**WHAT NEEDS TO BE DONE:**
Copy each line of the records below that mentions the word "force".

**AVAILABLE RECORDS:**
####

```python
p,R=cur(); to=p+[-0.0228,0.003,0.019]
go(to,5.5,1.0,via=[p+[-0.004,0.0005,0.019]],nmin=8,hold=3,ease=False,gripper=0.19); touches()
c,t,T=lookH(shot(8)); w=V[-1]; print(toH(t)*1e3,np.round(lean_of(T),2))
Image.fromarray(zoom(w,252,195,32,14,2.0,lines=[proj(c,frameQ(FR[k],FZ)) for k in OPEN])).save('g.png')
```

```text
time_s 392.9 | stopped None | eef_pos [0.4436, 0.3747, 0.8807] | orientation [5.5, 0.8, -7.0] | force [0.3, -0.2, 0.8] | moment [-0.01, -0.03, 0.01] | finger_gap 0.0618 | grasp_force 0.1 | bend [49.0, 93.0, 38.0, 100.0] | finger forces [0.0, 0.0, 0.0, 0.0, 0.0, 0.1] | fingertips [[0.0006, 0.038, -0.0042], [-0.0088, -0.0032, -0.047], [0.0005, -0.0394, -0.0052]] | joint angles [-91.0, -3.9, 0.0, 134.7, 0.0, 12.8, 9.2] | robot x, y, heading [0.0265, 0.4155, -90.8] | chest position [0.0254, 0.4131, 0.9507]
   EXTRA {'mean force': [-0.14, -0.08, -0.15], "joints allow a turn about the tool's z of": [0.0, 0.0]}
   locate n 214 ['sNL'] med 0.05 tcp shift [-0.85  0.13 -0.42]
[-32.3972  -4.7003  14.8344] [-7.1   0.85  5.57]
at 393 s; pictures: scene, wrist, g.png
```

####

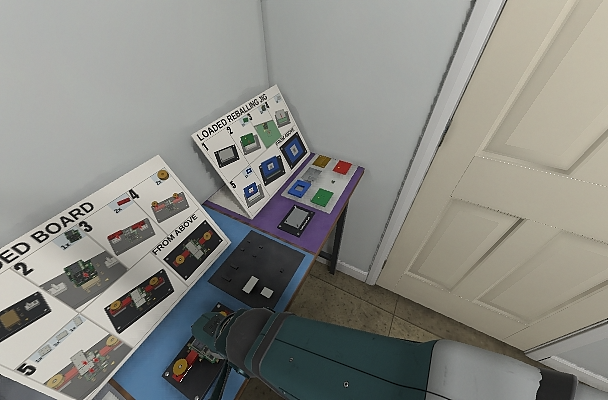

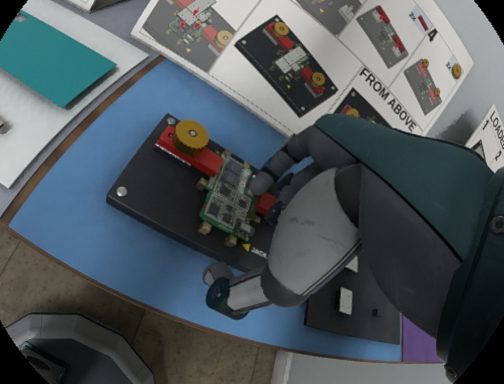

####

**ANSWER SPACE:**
time_s 392.9 | stopped None | eef_pos [0.4436, 0.3747, 0.8807] | orientation [5.5, 0.8, -7.0] | force [0.3, -0.2, 0.8] | moment [-0.01, -0.03, 0.01] | finger_gap 0.0618 | grasp_force 0.1 | bend [49.0, 93.0, 38.0, 100.0] | finger forces [0.0, 0.0, 0.0, 0.0, 0.0, 0.1] | fingertips [[0.0006, 0.038, -0.0042], [-0.0088, -0.0032, -0.047], [0.0005, -0.0394, -0.0052]] | joint angles [-91.0, -3.9, 0.0, 134.7, 0.0, 12.8, 9.2] | robot x, y, heading [0.0265, 0.4155, -90.8] | chest position [0.0254, 0.4131, 0.9507]
   EXTRA {'mean force': [-0.14, -0.08, -0.15], "joints allow a turn about the tool's z of": [0.0, 0.0]}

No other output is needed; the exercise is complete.